Por otra parte, la dependencia mexicana del combustible importado desde Estados Unidos —más del 60% del consumo interno— convierte el contrabando en una distorsión que afecta a todos los actores del mercado. Si las sanciones llevan a un mayor escrutinio aduanero y a interrupciones en los flujos legales, las empresas españolas podrían enfrentar retrasos y sobrecostes en sus cadenas de suministro. Algo especialmente delicado en un país donde el margen de beneficio ya está muy ajustado por la competencia del mercado negro.
El riesgo de que la OFAC señale a un intermediario mexicano puede disparar los costes de cumplimiento y distorsionar la cadena de suministro para todas las empresas energéticas con presencia en el país.
Un precedente que conviene no perder de vista
No es la primera vez que Estados Unidos utiliza las sanciones financieras para golpear redes de contrabando en América Latina. Hace unos años, medidas similares contra el tráfico de oro y minerales en Colombia afectaron indirectamente a empresas extranjeras que operaban en la región, obligándolas a reforzar sus departamentos de compliance y a revisar proveedores. Las compañías españolas aprendieron entonces que la «diligencia debida» en estos mercados no es un trámite, sino una cuestión de supervivencia.
En el caso mexicano, la presencia de empresas españolas es muy relevante: Repsol cuenta con más de 300 estaciones de servicio en el país y participa en el suministro mayorista; Iberdrola México es un gigante de la generación eléctrica que consume grandes cantidades de gas natural; Naturgy distribuye electricidad y gas en varias regiones. Cualquier perturbación del ecosistema energético mexicano se traduce en números rojos en las cuentas consolidadas de las matrices.

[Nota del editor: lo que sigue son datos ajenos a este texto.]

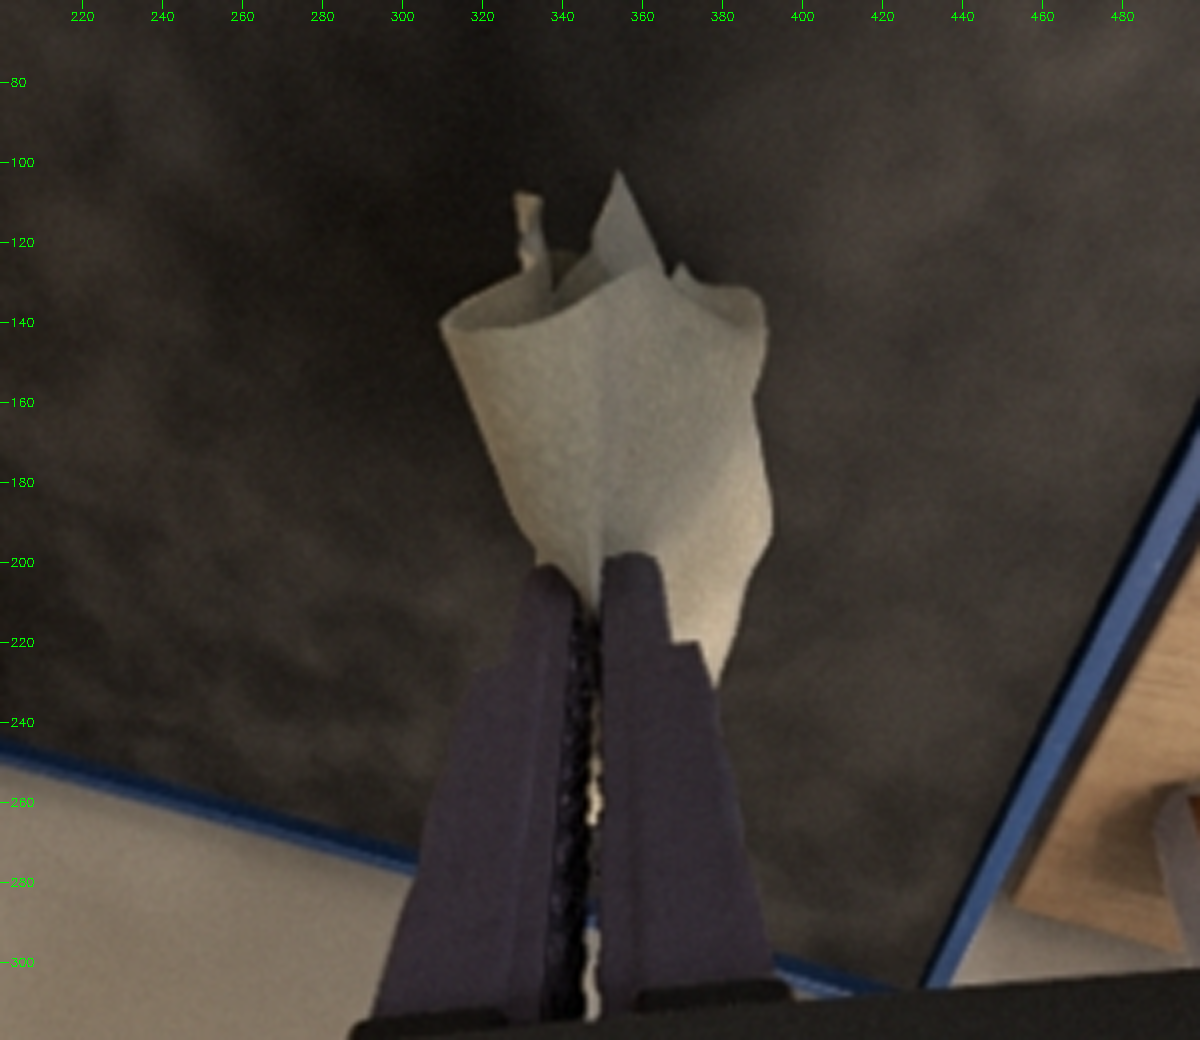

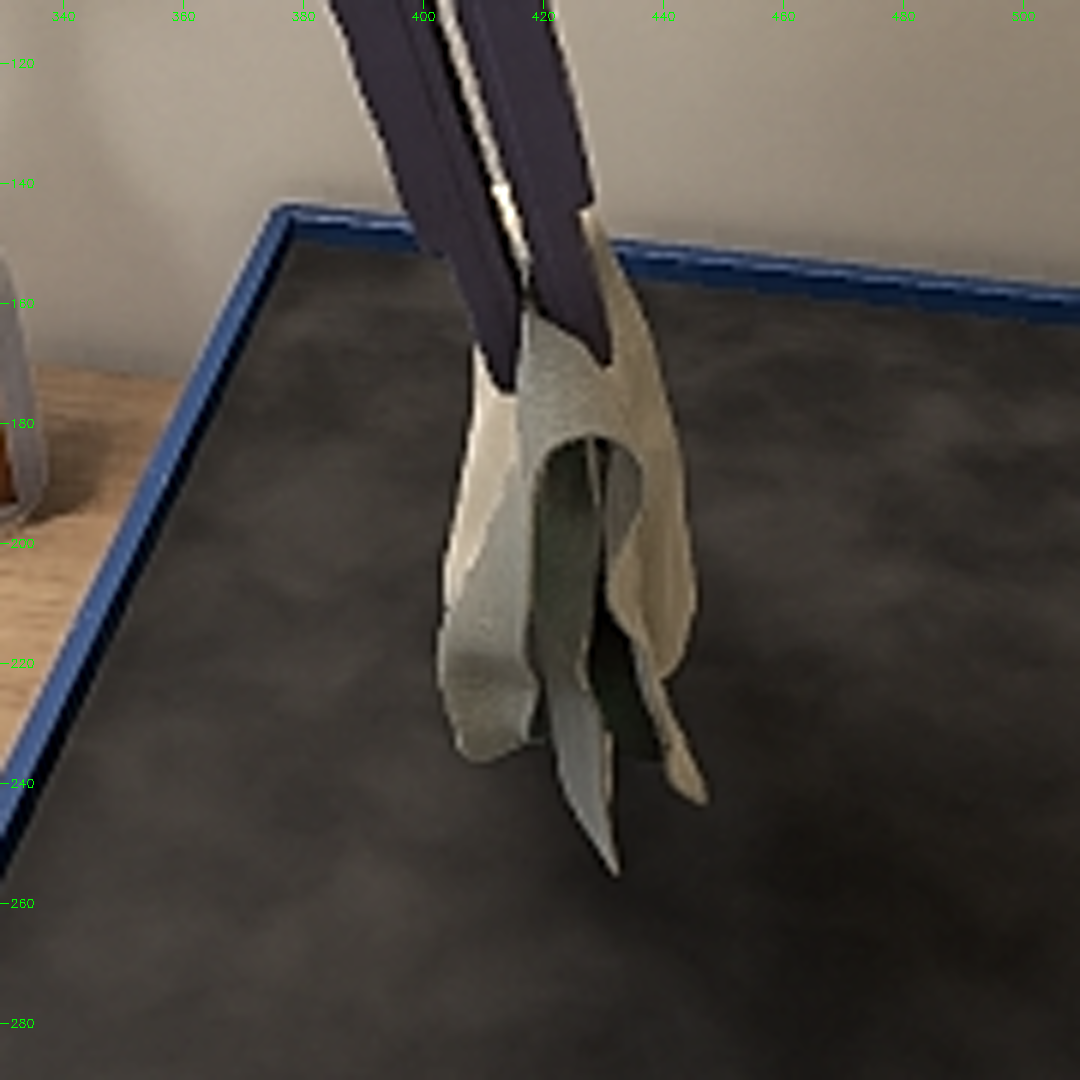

Conviene recordar que las sanciones del Tesoro estadounidense no se quedan en un simple listado de empresas vetadas. Conllevan la congelación de activos y la prohibición de que cualquier persona o entidad sujeta a la jurisdicción de Estados Unidos realice transacciones con los sancionados. Esto incluye a bancos internacionales, navieras y aseguradoras —muchos de ellos europeos— que son eslabones imprescindibles en la cadena comercial del combustible. Si estos actores, por exceso de celo, deciden cortar relaciones con intermediarios que pudieran estar contaminados, el impacto se extendería silenciosamente a todas las empresas que operan en el sector, incluidas las españolas.
La administración Sheinbaum, mientras tanto, ha prometido redoblar la lucha contra el contrabando, pero la escala del problema desborda las capacidades actuales. Para las energéticas españolas, la mejor defensa pasa por extremar los controles internos y mantener un canal abierto con las autoridades estadounidenses y mexicanas. El siguiente paso será seguir de cerca las designaciones adicionales que Washington pueda hacer en las próximas semanas; cualquier nuevo nombre que aparezca en la lista negra puede tener un efecto dominó difícil de predecir.
📌 Ficha del Caso
- Ficha sobre el caso: Estados Unidos sanciona a una red de contrabando de combustible vinculada al CJNG, que opera entre México y EE.UU., con ramificaciones en el sector energético mexicano donde participan empresas españolas.
- Datos importantes: El contrabando de combustible cuesta a México más de 11.000 millones de euros en impuestos al año. Empresas como Repsol, Iberdrola y Naturgy tienen una presencia muy relevante en el país, con cientos de estaciones de servicio y grandes activos de generación.
- Resumen: Las sanciones, aunque indirectas, pueden alterar las cadenas de suministro y aumentar los riesgos reputacionales y financieros para las energéticas españolas en un mercado clave.